Marzi Mostafa, Towfighi Hasan, Shahbazi Karim, Farahbakhsh Mohsen, Rinklebe Jörg, Lima Eder C
Soil Science Department, University of Tehran, Tehran, Iran.
Soil and Water Research Institute, Agricultural Research Education and Extension Organization, Tehran, Iran.
Environ Sci Pollut Res Int. 2023 Jan;30(1):1318-1332. doi: 10.1007/s11356-022-22310-7. Epub 2022 Aug 1.

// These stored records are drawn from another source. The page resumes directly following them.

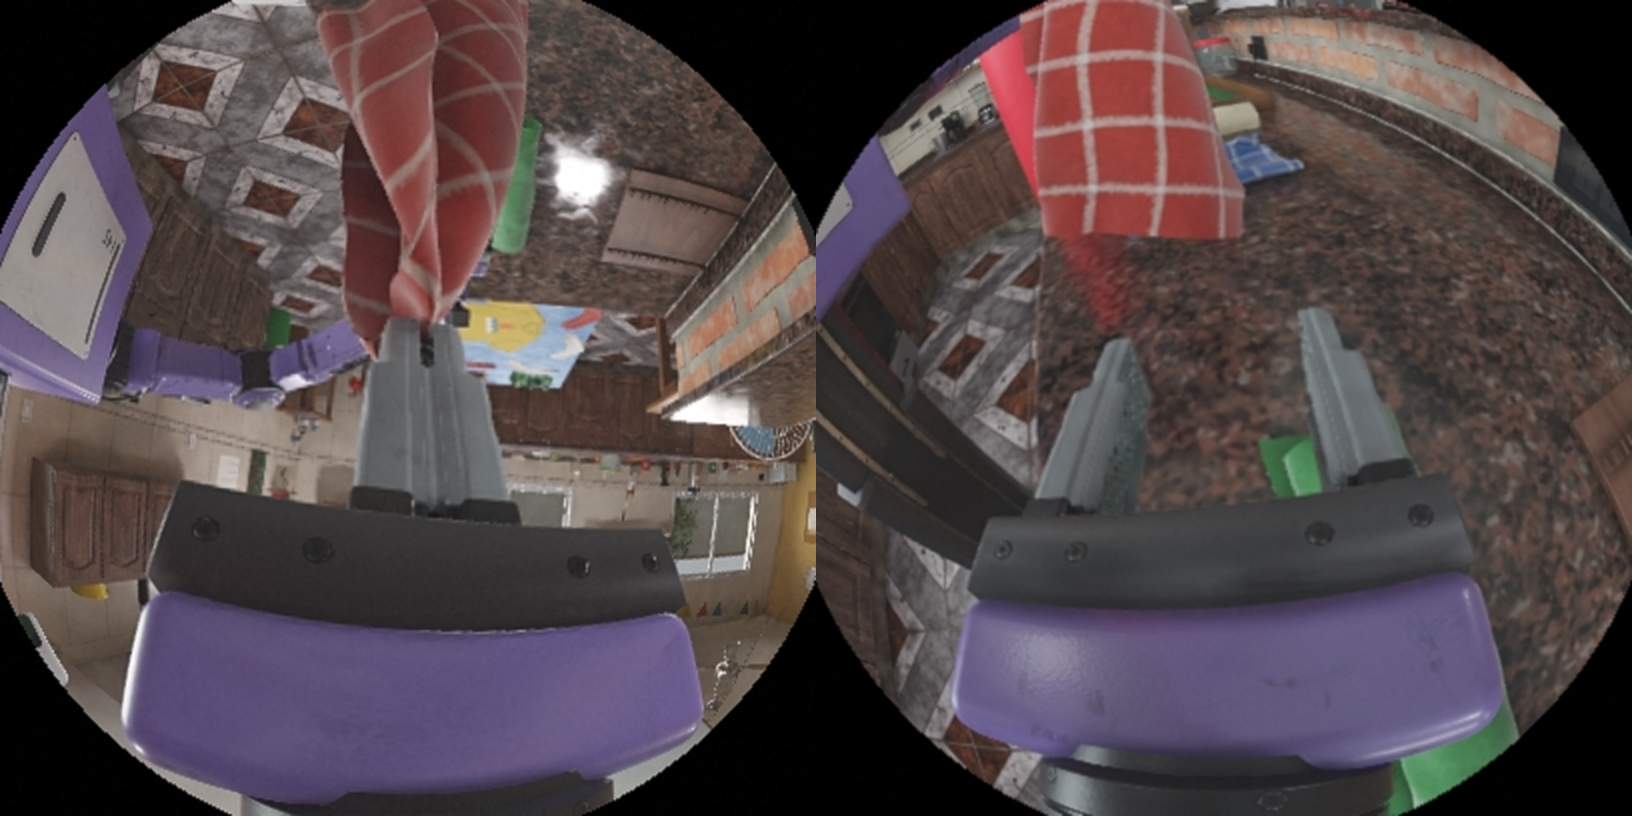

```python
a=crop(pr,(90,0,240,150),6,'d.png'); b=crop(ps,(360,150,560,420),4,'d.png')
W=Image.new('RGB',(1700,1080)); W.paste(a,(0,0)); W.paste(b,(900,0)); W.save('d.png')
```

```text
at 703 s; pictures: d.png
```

Irrigation of carbonate-rich agricultural soils with arsenic (As)-contaminated water leads to the accumulation of As in these soils. In this regard, there is an opportunity to adsorb and fix the As in soil and decrease the As transportation to the plants and subsequently the human food chain. So, the present study aimed to investigate the adsorption-desorption characteristics of As in calcareous soils and the potential of As fixation over time. First, to achieve this purpose, 53 soil samples were gathered from the study site and after the laboratory analysis, the soils were categorized into four groups based on their physicochemical properties. Then, four representative samples of these groups were selected, namely soil 1, soil 2, soil 3, and soil 4. Afterward, the As adsorption-desorption was investigated in a lab-scale batch experiment. Next, the effect of age was assessed by incubating the As-adsorbed soils for 60 days, and to study the impact of temperature, the adsorption was performed at four temperature levels (10, 20, 30, and 40 °C). Finally, the isotherm models were fitted to experimental data, and the amount of loosely and tightly held As was quantified. Results revealed that the As adsorption isotherms were L-type, in which As adsorption increased with the increase of As loading. The double-site Langmuir (DSL) estimated that a limited amount of As was adsorbed on high-energy surfaces and a large amount of As was adsorbed on low-energy surfaces. Desorption results showed that a significant amount of As desorbed immediately; however, the desorption significantly decreased with the increase of age, especially at low equilibrium concentrations. By aging the loosely held As transformed into non-labile forms so that in soils 1, 2, 3, and 4, the fraction of As adsorbed on high-energy surfaces increased from 72.5, 93.2, 63.2, and 123 mg/kg to 167, 141, 70.6, and 196 mg/kg, respectively, and the fraction of As adsorbed on low-energy surfaces decreased from 397, 256, 202, and 317 mg/kg to 182, 238, 173, and 172 mg/kg, respectively (after aging for 60 days). Aging proved to be a promising solution for decreasing As transport into the human food chain and could be employed for crops with longer irrigation cycles. ΔH values were positive and varied from 9.26 to 13.0 kJ/mol, confirming the endothermic nature of adsorption. ΔG values were negative and varied from - 18.8 to - 22.8 kJ/mol at all temperatures, demonstrating the spontaneous nature of adsorption.
用受砷(As)污染的水灌溉富含碳酸盐的农业土壤会导致这些土壤中砷的积累。在这方面,存在吸附和固定土壤中砷并减少砷向植物以及随后人类食物链转移的机会。因此,本研究旨在调查石灰性土壤中砷的吸附 - 解吸特性以及砷随时间固定的潜力。首先,为实现这一目的,从研究地点采集了53个土壤样本,经过实验室分析后,根据其理化性质将土壤分为四组。然后,从这些组中选取了四个代表性样本,即土壤1、土壤2、土壤3和土壤4。之后,在实验室规模的批量实验中研究了砷的吸附 - 解吸。接下来,通过将吸附砷的土壤孵育60天来评估时间的影响,并且为了研究温度的影响,在四个温度水平(10、20、30和40℃)下进行吸附。最后,将等温线模型拟合到实验数据,并对松散和紧密吸附的砷量进行了量化。结果表明,砷吸附等温线为L型,其中砷吸附量随砷负载量的增加而增加。双位点朗缪尔(DSL)模型估计,有限量的砷吸附在高能表面上,大量的砷吸附在低能表面上。解吸结果表明,大量的砷立即解吸;然而,解吸量随着时间的增加而显著降低,特别是在低平衡浓度下。通过老化,松散吸附的砷转化为非活性形式,因此在土壤1、2、3和4中,吸附在高能表面上的砷分数分别从72.5、93.2、63.2和123mg/kg增加到167、141、70.6和196mg/kg,吸附在低能表面上的砷分数分别从397、256、202和317mg/kg降低到182、238、173和172mg/kg(老化60天后)。老化被证明是减少砷向人类食物链转移的一种有前景的解决方案,可用于灌溉周期较长的作物。ΔH值为正,范围从9.26到13.0kJ/mol,证实了吸附的吸热性质。ΔG值为负,在所有温度下范围从 - 18.8到 - 22.8kJ/mol,表明吸附是自发的。